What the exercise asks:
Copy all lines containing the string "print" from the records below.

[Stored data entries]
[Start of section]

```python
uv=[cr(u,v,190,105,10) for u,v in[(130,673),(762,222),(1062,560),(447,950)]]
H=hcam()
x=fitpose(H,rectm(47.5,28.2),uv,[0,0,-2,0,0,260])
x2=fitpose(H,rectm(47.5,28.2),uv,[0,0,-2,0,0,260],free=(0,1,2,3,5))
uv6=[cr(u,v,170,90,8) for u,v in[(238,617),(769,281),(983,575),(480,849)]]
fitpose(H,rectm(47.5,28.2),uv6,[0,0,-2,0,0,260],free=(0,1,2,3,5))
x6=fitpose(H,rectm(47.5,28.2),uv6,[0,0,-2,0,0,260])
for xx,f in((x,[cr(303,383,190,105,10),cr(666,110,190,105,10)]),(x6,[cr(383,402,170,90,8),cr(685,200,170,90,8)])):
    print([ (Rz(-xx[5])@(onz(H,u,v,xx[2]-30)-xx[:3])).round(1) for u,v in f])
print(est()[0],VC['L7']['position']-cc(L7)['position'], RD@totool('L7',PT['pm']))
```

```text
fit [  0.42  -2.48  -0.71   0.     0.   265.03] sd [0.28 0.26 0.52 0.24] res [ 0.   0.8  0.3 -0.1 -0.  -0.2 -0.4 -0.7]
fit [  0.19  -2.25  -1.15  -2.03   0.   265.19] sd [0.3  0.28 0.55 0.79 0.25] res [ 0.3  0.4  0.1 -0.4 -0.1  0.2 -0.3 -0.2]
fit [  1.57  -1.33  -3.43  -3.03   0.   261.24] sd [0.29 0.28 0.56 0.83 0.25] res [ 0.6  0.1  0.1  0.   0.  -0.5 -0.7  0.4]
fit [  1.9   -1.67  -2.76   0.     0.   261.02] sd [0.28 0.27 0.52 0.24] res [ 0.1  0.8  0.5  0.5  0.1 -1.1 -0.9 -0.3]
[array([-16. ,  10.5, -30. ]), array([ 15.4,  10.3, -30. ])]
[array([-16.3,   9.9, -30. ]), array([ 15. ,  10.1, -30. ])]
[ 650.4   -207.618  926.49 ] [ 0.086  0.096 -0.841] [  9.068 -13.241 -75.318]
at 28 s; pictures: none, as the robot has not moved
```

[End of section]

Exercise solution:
    print([ (Rz(-xx[5])@(onz(H,u,v,xx[2]-30)-xx[:3])).round(1) for u,v in f])
print(est()[0],VC['L7']['position']-cc(L7)['position'], RD@totool('L7',PT['pm']))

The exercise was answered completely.